見出し画像

福祉行財政と福祉計画 福祉計画の目的について述べなさい。

 福祉計画の目的とは、福祉計画を策定するという行為、過程がもつ目的であり、それは福祉計画という手段が、どのような政策的な文脈のなかで、取り組まれるかによって異なることとなる。

 いま、市町村が策定する福祉計画を想定する場合、一方で、国の福祉政策との関連での策定目的が規定されている。法的に策定が義務化されている福祉計画では、その策定目的が明記されているのが普通である。例えば、障害福祉計画では、障害者の日常生活及び社会生活を総合的に支援するための法律(障害者総合支援法)の第88条に市町村計画の策定が義務づけられており、その目的は、障害福祉サービス、相談支援および地域生活支援事業の提供体制の整備と、自立支援給付および地域生活支援事業の円滑な実施の確保とされている。このように国の新たな福祉制度の導入において必要となる各種事業の円滑な実施手段として、福祉計画の策定が活用されるのである。

 言い換えれば、サービス資源の整備とその円滑な事業実施が計画策定を通じて、市町村自治体の福祉行政に期待されているということである。例えば、2005年(平成17年)の介護保険法の改正では、「地域支援事業」といった制度の拡大や「地域密着型サービス」などの新たなサービスが導入され、それを円滑に実施することを求めて計画の策定が進められることになる。国によってつくられる策定指針はそのためのものであり、策定マニュアルもそのための手引きとしての性格をもつ。市町村福祉計画の目的は、政策的な浸透において地域間において制度変更の漏れが出ないように、また可能な限り「制度基準による福祉サービスの確保」に格差が発生しないように計画によって補完しようとするものである。もちろん、都道府県はその計画的な推進を支援するための福祉計画を策定することになるが、こうした都道府県内の地域間の格差を是正する目的を強くもつことになる。
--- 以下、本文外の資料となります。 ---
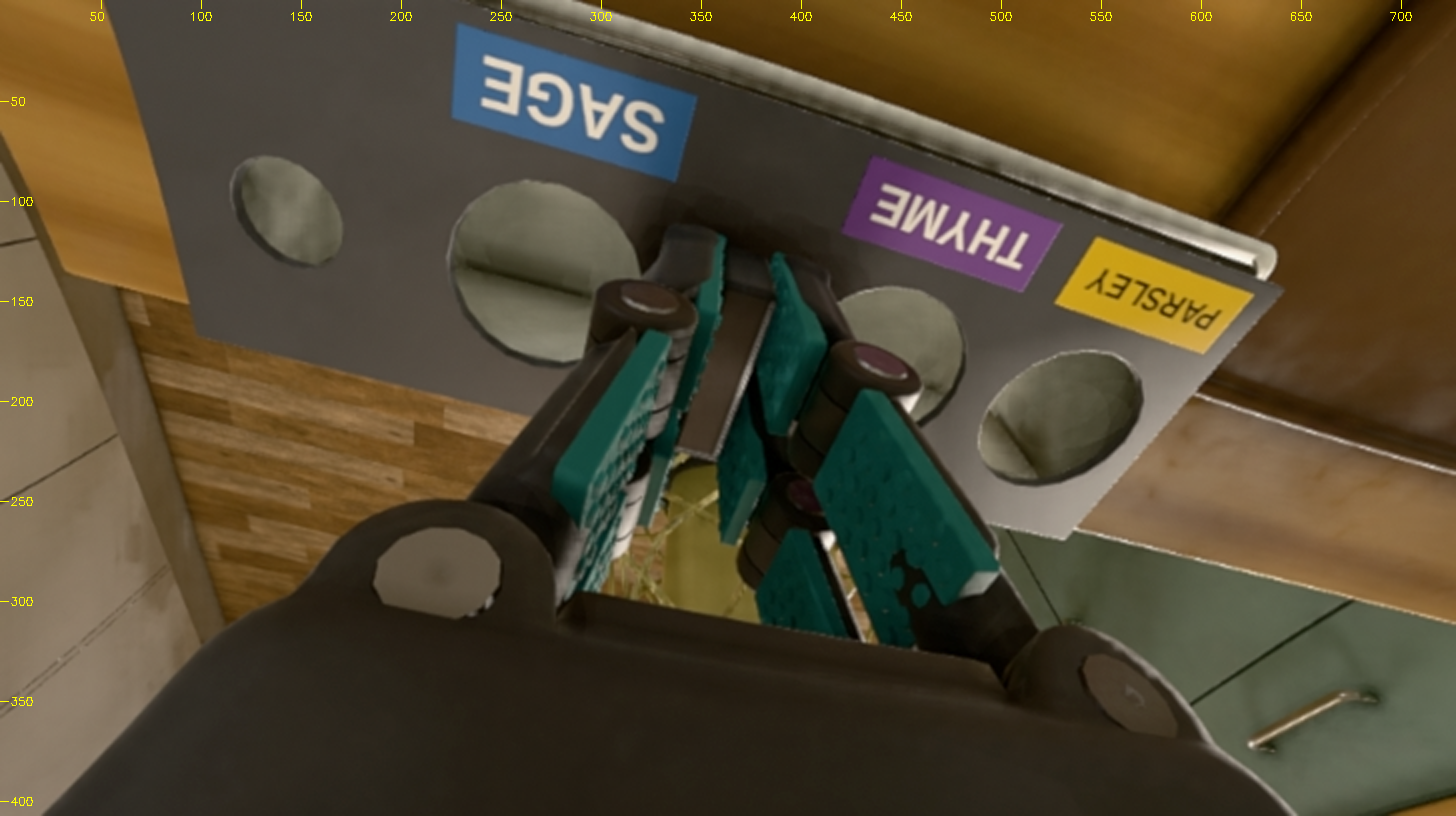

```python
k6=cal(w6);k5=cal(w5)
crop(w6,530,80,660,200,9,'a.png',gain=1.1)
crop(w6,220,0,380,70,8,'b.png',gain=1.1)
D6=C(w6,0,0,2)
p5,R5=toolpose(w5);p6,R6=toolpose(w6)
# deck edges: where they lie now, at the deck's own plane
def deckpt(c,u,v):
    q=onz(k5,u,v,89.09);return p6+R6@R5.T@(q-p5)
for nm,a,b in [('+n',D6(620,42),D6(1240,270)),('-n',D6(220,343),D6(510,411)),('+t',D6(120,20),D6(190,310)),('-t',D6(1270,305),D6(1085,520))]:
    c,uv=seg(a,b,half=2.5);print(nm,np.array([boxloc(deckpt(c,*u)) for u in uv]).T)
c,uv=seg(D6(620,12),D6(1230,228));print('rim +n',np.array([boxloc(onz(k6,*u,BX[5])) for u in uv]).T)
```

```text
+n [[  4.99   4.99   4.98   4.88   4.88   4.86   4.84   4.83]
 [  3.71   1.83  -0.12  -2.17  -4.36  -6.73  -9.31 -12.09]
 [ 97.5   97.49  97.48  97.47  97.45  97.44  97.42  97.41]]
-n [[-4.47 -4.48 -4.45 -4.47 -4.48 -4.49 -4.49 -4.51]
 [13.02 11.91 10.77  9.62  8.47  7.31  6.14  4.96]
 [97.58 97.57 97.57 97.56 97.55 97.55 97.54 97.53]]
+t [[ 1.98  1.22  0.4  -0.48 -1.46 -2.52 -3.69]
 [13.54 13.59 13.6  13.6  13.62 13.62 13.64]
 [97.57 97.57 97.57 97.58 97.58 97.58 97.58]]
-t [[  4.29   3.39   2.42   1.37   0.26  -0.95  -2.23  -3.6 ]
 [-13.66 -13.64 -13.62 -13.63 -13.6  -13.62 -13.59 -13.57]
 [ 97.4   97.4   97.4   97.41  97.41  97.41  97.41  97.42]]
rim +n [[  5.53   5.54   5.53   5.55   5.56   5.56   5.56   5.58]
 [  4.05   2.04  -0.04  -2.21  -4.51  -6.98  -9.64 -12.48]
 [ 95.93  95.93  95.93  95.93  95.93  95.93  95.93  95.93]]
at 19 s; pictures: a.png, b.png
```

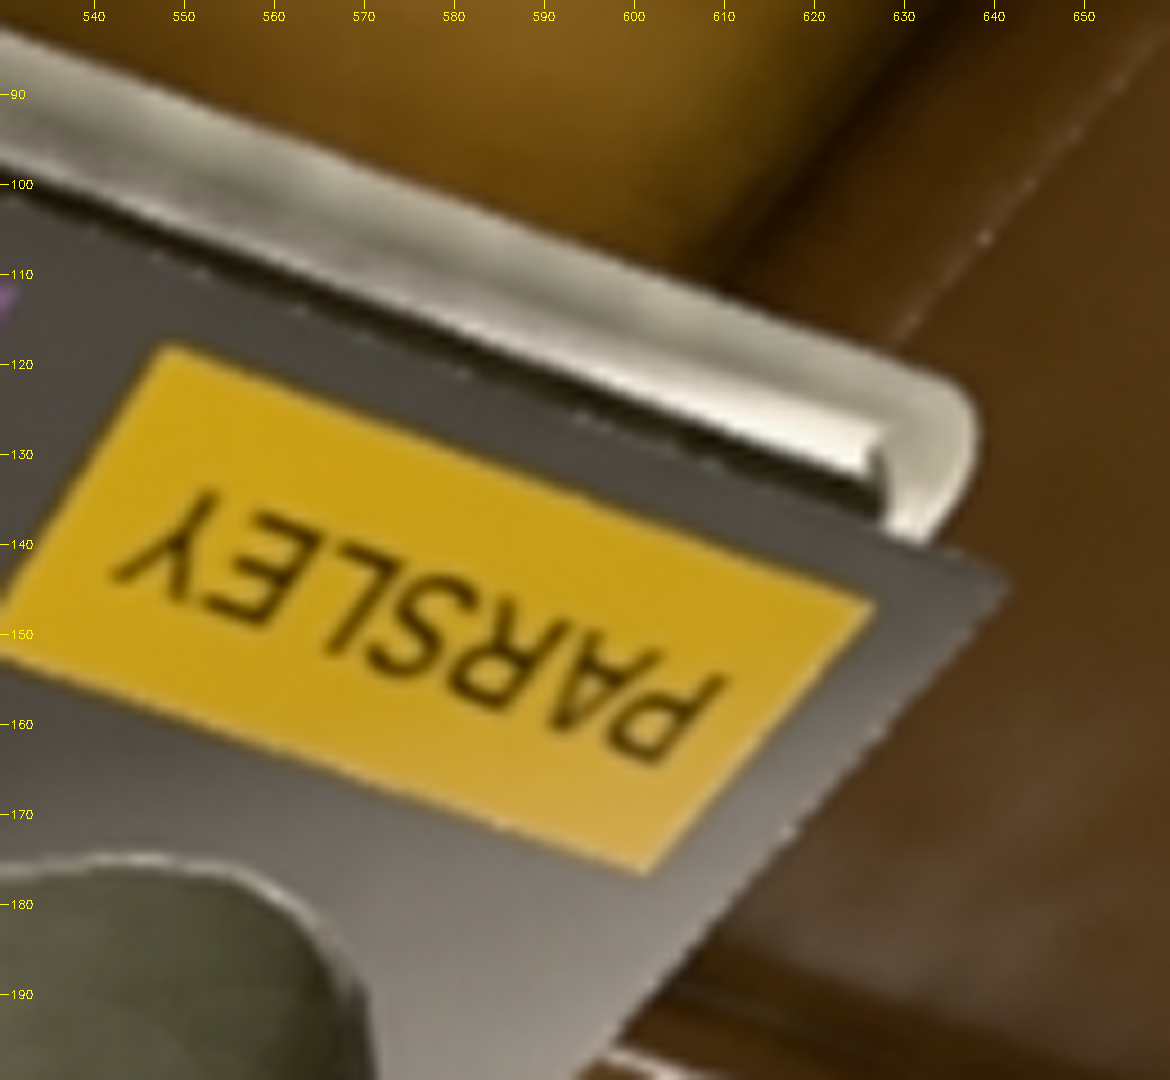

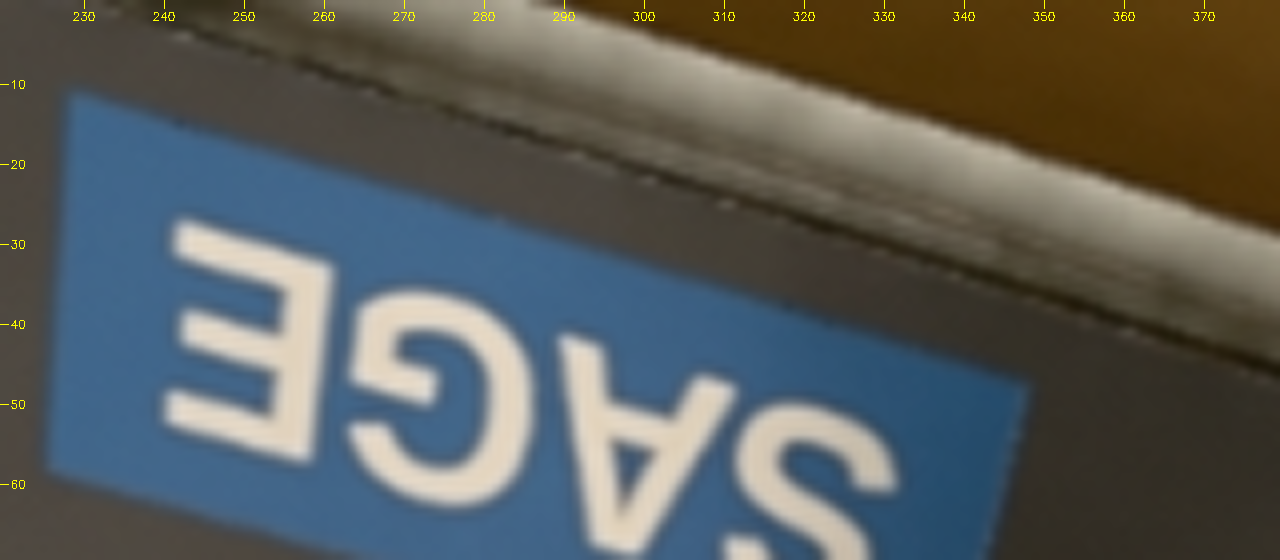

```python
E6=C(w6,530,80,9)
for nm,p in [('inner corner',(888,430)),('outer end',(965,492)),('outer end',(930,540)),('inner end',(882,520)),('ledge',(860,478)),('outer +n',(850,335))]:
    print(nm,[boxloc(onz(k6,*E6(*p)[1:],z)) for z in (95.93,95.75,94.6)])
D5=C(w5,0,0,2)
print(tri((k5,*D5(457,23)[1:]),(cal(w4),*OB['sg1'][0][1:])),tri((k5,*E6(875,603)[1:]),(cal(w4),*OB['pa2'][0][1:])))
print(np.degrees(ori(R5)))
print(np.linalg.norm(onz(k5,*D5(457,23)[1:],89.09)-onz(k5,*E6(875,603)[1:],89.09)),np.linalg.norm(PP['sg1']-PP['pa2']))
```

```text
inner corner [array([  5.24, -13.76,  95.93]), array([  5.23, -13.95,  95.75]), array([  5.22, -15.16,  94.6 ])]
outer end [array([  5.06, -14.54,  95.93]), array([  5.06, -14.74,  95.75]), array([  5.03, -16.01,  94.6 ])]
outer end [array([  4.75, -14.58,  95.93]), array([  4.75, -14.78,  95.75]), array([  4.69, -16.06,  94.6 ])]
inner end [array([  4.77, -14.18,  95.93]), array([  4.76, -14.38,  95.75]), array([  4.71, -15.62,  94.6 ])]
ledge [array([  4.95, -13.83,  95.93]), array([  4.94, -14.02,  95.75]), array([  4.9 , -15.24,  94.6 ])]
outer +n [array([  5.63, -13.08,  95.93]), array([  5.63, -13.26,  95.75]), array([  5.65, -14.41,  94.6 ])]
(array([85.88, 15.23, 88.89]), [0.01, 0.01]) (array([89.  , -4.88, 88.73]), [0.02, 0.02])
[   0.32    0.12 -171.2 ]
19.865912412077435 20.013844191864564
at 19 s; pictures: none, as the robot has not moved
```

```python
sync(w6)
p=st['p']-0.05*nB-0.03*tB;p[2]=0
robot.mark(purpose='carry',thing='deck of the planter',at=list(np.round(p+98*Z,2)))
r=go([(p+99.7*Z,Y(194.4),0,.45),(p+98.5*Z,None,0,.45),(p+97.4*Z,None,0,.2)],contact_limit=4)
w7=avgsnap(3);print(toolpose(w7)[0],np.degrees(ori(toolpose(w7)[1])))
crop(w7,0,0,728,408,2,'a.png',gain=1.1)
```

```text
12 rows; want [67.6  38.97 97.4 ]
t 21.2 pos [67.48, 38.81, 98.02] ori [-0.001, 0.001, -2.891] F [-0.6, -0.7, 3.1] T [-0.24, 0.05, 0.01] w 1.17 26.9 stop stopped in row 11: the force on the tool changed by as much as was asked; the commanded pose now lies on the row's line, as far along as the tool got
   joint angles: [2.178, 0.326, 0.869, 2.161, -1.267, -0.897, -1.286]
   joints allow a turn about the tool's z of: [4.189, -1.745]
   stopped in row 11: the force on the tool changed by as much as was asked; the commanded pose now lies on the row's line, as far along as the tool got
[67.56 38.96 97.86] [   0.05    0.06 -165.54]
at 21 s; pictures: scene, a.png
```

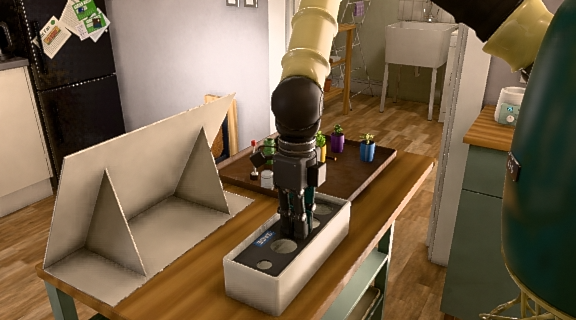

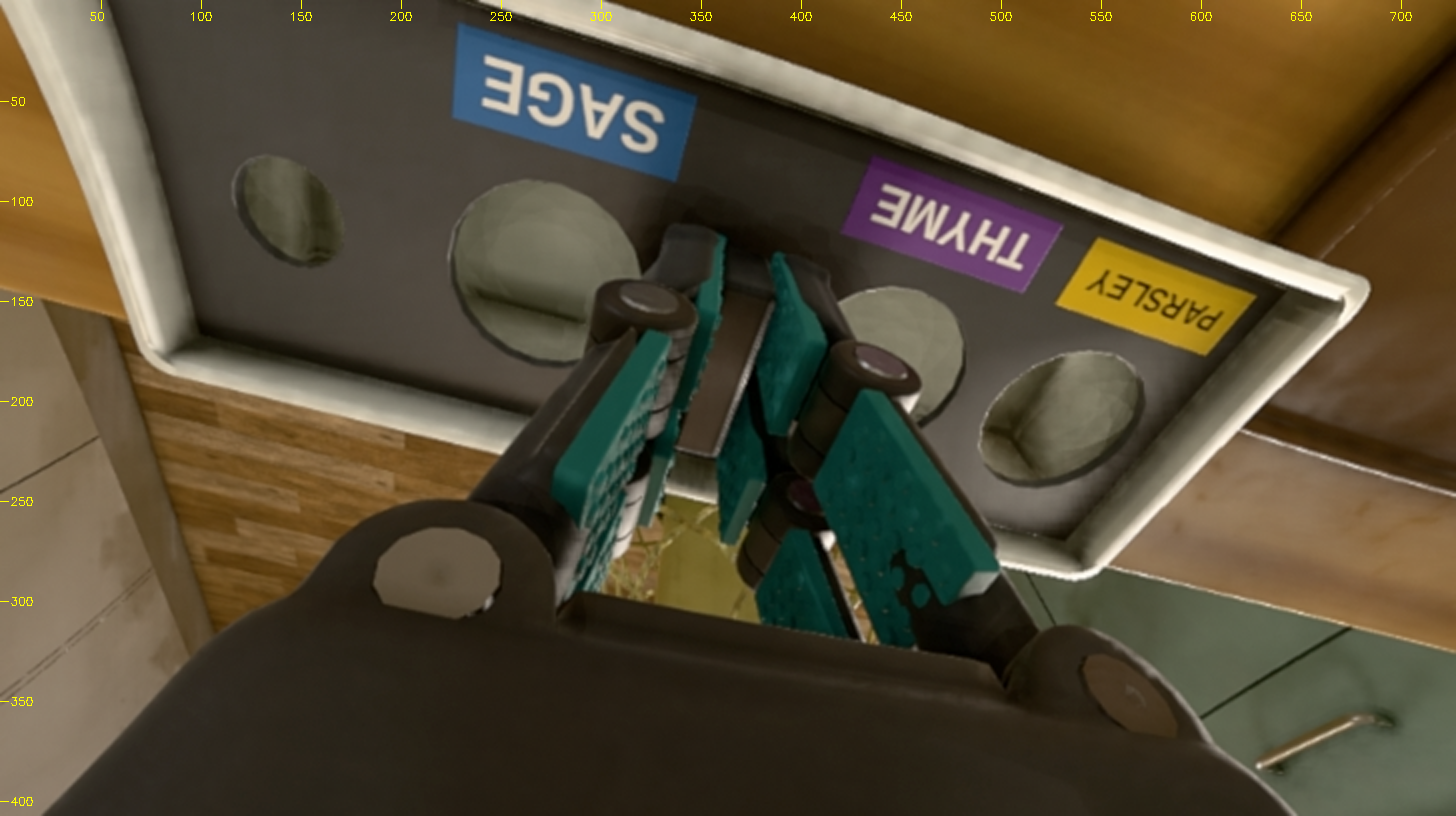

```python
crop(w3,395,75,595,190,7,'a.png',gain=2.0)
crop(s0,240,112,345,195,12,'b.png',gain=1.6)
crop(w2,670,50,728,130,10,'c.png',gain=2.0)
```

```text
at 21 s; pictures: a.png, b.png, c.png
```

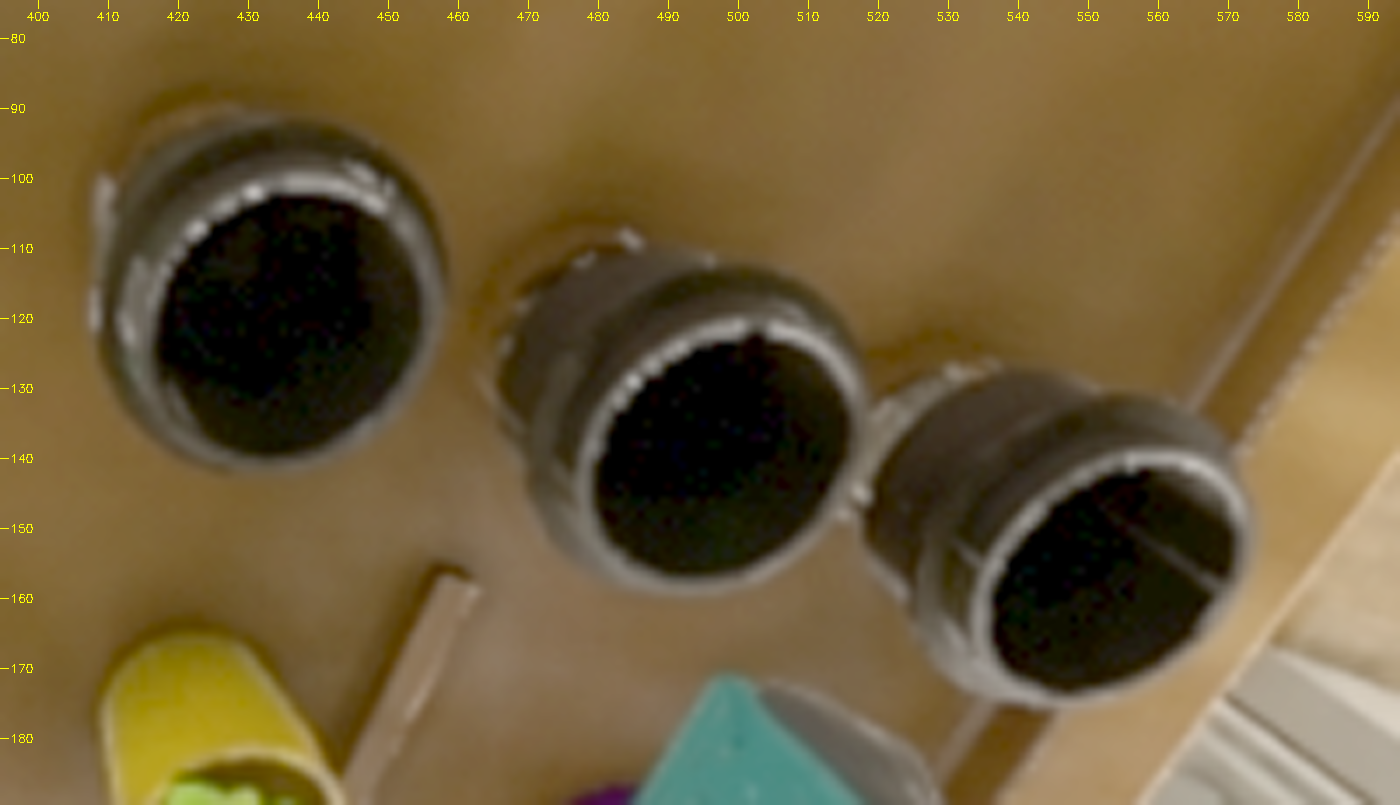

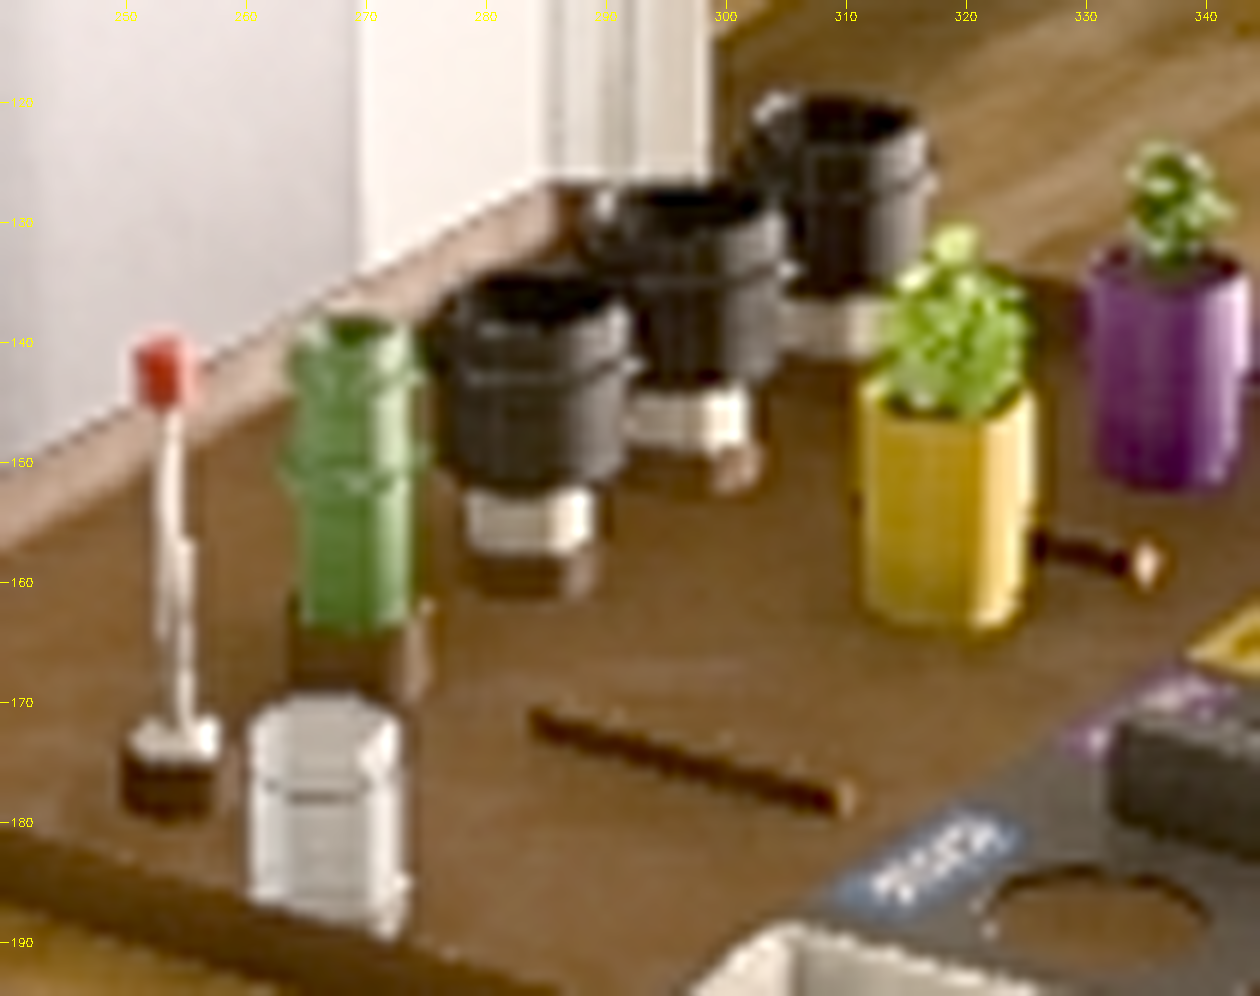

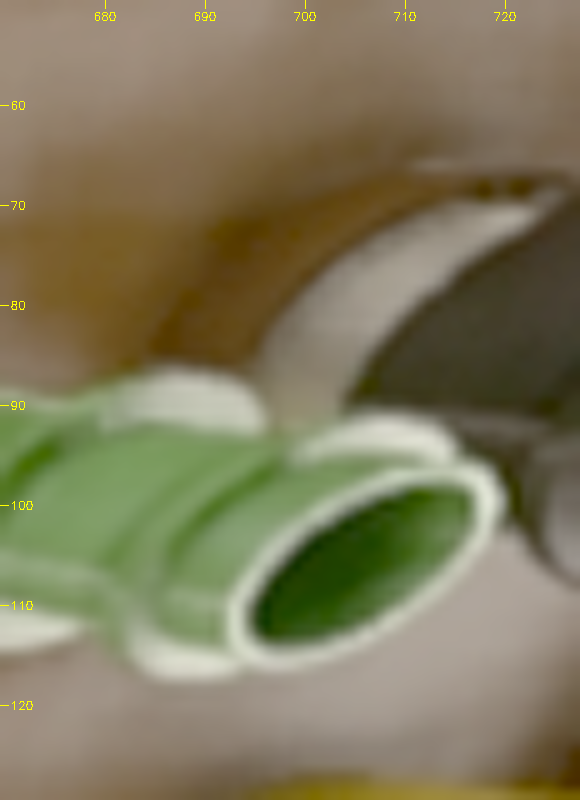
 他方では、今日の福祉行政は市町村主義がとられており、国の政策的な意図やルールに反しない限りにおいて一種の自由がある。

 地域によってニーズや課題が違うため、独自のサービスが行えるように計画しているが、地域間だけではなく、担当になる職員によっても捉え方が違う場合がある。行政職員は異動が頻繁にあるため、杓子定規的な人もいれば、熱意に溢れ取り組む人もいる。希望ではない部署の場合、勉強不足な人もいる。机上の空論と言われないために、何のため、誰のための福祉計画なのかをよく見直す必要がある。
 
(引用・参考文献)
(1)新・社会福祉士養成講座 福祉行財政と福祉計画
 

この記事が気に入ったらサポートをしてみませんか?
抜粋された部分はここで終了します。